Review by Theodora Philcox
Charles Reid’s watercolour technique is loose and spontaneous, resulting in beautiful clean colours, and a fluid interpretation of his subjects. His latest film, Figurative Watercolours, is shot in Burford, in the Cotswolds, at the home of the late James Fletcher Watson, and includes three demonstrations; two portraits of a young woman, and one of an older characterful, bearded man. Reid first explains how he sets up his workstation, with his brushes and water vessel hung on his easel. He also identifies what colours he typically holds in his palette, including, perhaps unusually, ivory black. He uses a lot of water, a fair amount of which is moderated by his apron!

Reid’s choice of two contrasting sitters provides the opportunity to show how to approach models of different ages. He poses his younger sitter, Gabriella, in half profile, looking towards a window, to allow soft natural light to fall on her skin. He first marks out the proportions of her face in pencil, continuing down to her hands that rest on her knees. When drawing, he rarely takes his pencil off the paper, explaining that he developed this approach when drawing in public places. He found that some people got anxious if they thought he was drawing them, so he would simply keep his pencil on the paper, and look elsewhere until the subject relaxed and went back to whatever he was doing. Reid could then pick up on the drawing where he left off. Adding colour, he uses a swirling motion, blending colours wet in wet, and advising against painting strong shadows on a younger face. The second portrait of Gabriella is treated similarly, but this time posed more directly head on.

Jerry, his older subject, poses a very different challenge, and Reid likes the fact that he doesn’t need to make him look ‘pretty’! In contrast to his method when painting Gabriella, he goes straight in with his darks to define the shadows, and steadily builds up the character of the face, with a range of vibrant colour, clearly enjoying the process. During the models’ breaks, the film is intercut with background information on Reid’s influences and development as an artist, from his teenage years into adulthood. Overall, the film provides excellent insight into Reid’s methods, delivered with good humour and masterful expertise.

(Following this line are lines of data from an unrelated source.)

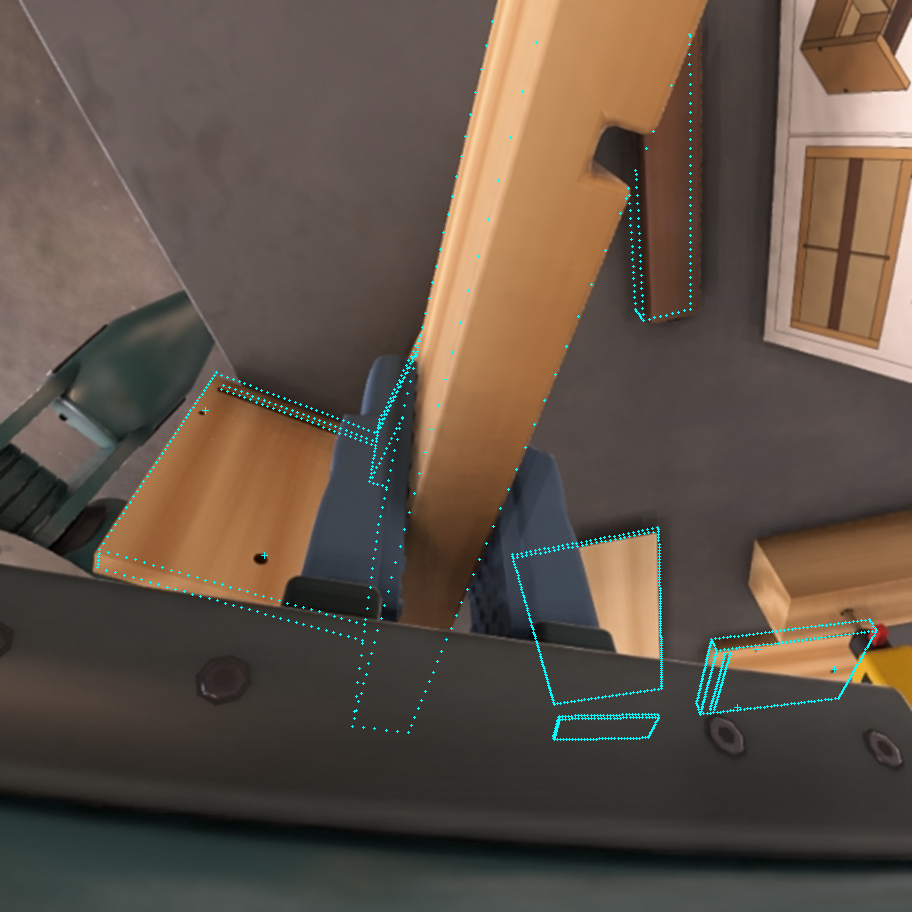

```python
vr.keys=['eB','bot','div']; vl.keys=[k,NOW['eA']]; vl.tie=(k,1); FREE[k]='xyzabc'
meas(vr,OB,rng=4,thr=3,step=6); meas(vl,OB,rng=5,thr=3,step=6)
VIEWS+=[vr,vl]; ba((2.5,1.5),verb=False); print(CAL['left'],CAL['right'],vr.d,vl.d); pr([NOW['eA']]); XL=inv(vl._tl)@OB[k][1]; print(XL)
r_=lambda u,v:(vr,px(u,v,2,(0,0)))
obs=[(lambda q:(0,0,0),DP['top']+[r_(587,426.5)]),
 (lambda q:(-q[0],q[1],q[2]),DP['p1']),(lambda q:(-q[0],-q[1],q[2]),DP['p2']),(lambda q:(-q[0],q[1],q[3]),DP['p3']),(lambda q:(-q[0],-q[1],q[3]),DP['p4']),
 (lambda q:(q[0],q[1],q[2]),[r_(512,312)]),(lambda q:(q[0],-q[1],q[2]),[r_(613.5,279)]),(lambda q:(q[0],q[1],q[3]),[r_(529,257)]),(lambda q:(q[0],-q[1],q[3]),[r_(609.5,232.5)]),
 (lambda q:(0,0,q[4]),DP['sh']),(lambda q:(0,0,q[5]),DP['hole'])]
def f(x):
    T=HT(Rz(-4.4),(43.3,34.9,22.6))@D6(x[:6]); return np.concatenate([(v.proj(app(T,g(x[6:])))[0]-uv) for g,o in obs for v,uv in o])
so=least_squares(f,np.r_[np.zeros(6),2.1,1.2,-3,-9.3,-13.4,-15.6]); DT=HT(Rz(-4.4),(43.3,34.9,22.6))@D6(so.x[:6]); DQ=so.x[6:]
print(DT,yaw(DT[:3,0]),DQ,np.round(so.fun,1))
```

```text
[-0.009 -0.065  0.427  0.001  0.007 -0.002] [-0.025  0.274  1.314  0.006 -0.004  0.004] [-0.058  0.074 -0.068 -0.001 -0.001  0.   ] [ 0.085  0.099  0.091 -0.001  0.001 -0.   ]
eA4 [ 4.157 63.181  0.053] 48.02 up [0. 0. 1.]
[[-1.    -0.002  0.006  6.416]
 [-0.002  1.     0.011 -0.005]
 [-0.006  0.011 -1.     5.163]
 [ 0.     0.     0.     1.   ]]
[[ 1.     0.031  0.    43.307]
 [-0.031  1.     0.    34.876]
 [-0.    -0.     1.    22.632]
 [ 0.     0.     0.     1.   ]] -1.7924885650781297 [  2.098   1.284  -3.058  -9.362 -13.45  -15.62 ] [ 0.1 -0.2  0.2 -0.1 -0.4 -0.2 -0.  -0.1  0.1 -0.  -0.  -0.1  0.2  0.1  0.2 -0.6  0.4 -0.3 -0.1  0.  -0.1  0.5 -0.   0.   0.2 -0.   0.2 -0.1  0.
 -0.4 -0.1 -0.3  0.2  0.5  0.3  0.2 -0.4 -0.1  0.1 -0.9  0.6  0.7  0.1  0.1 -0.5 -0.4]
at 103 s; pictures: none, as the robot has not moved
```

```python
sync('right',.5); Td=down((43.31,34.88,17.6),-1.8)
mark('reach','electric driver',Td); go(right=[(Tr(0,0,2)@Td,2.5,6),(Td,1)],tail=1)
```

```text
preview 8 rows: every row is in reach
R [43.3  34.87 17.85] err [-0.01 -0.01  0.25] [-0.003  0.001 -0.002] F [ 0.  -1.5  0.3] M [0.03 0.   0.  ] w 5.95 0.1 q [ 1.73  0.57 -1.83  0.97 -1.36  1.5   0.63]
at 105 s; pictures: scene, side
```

ARTIST & ILLUSTRATORS - June 2012

Watercolour isn’t often the medium of choice for portrait painters but US artist Charles Reid reveals how it can be used to create very expressive results in his new DVD, Figurative Watercolours. Working in his home studio with surprisingly minimal light, he tackles three different poses from contrasting angles, showing you how to develop facial features with subtle brushwork.
ARTIST - Summer 2012

Review by Oliver Lange

There is always plenty to learn from Charles Reid. Although in his latest film, Figurative Watercolours, Charles works in the studio, his advice and methods are equally applicable to painting outdoors. And should it rain and prevent you venturing out, then why not try some figurative subjects!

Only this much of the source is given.